WASHINGTON—New claims for jobless benefits, from people thrown out of work by the coronavirus pandemic and actions to counter the community spread of the plague, totaled 21.51 million for the week ending on Oct. 17, the Labor Department reported.
That doesn’t count new claims for state or federal jobless benefits since then, the Bureau of Labor Statistics said. They totaled 1.11 million for the week that ended on Halloween and 1.098 million the week before that.
Aid to the jobless, or lack of it, is being blamed in part for the weak showing by congressional Democrats in the Nov. 3 election, due to failure to extend benefits originally approved in March.
House Speaker Nancy Pelosi, D-Calif., and her majority twice passed the Heroes Act, extending the jobless aid and other measures to combat the coronavirus plague and the economic depression.

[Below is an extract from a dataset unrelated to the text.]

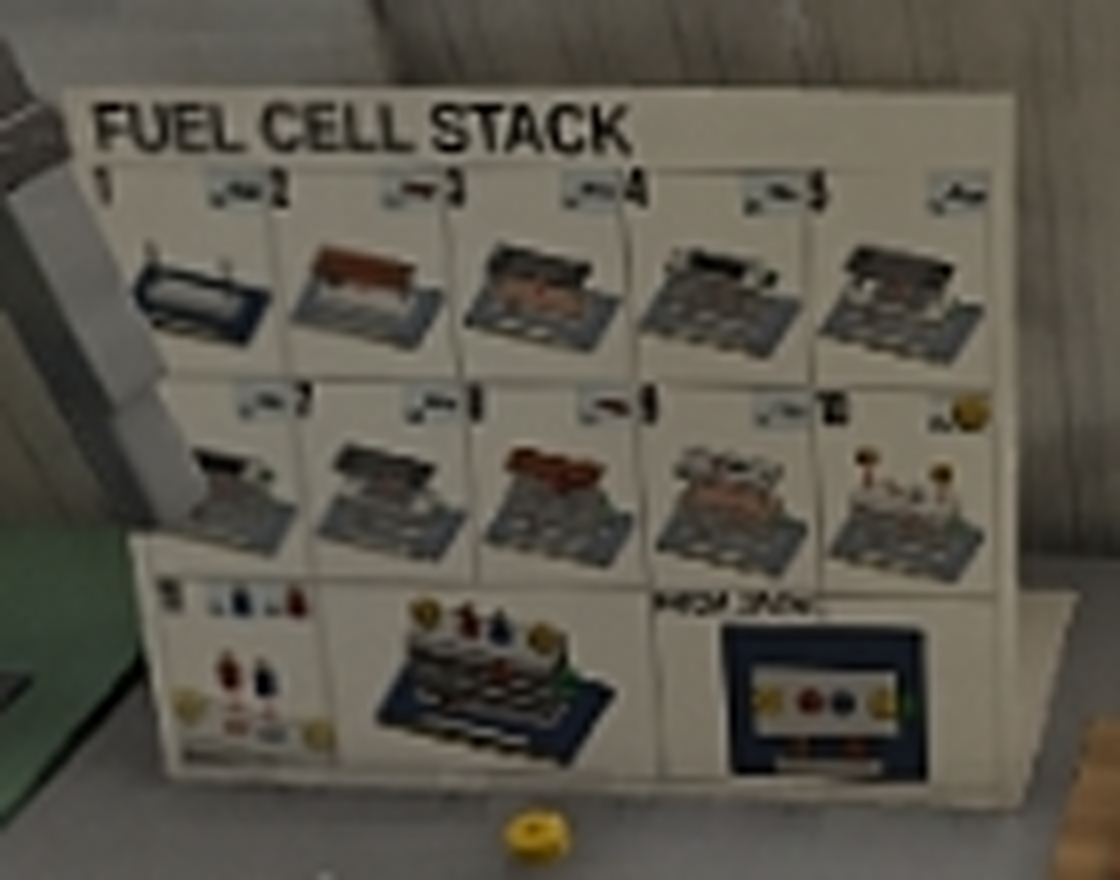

The bill would have run through Jan. 31 or the end of the pandemic, whichever is later.
But Senate Majority Leader Mitch McConnell, R-Ky., who won easy re-election in what was supposed to be a tough race in the deep-red state, pigeonholed the Heroes Act both times.
Bluegrass State voters, though, re-elected McConnell easily in what was supposed to be a tough race. Democrats, who supported the measure, gained only one U.S. Senate seat so far.

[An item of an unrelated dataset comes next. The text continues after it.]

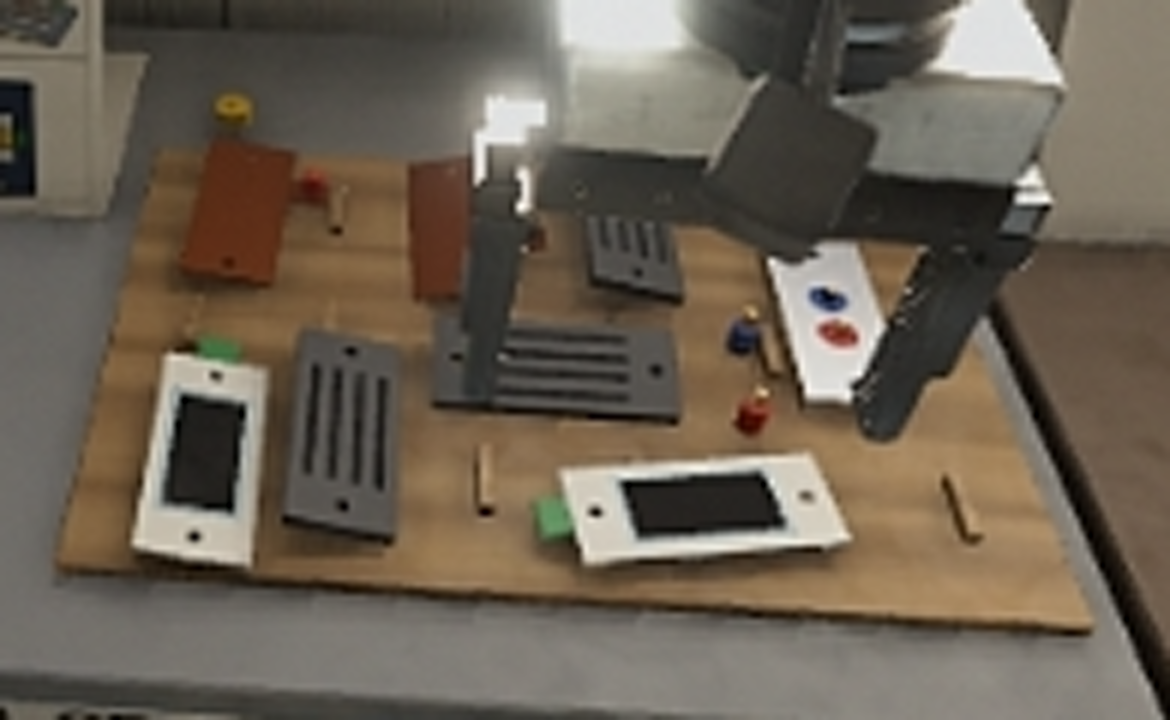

“Last week was the 33rd straight week total initial” jobless benefit “claims were far greater than the worst week of the Great Recession,” Economic Policy Institute Policy Director Heidi Shierholz commented.
“Most states provide 26 weeks of regular benefits, but this crisis has gone on much longer than that. That means many workers are exhausting their regular state unemployment insurance benefits. In the most recent data, continuing claims for regular state UI dropped by 538,000, from 7.8 million to 7.3 million.”
After they run through the state benefits, those jobless workers can seek extra federal pandemic unemployment benefits and get 13 more weeks’ worth at their states’ payment rates, she noted. But that program is expiring, too and the number of workers eligible to seek the aid is declining, even as the number of workers who can get regular state benefits continues to drop.
Passage of the Heroes Act, though Shierholz did not—this time—explicitly say so, would help those workers, too.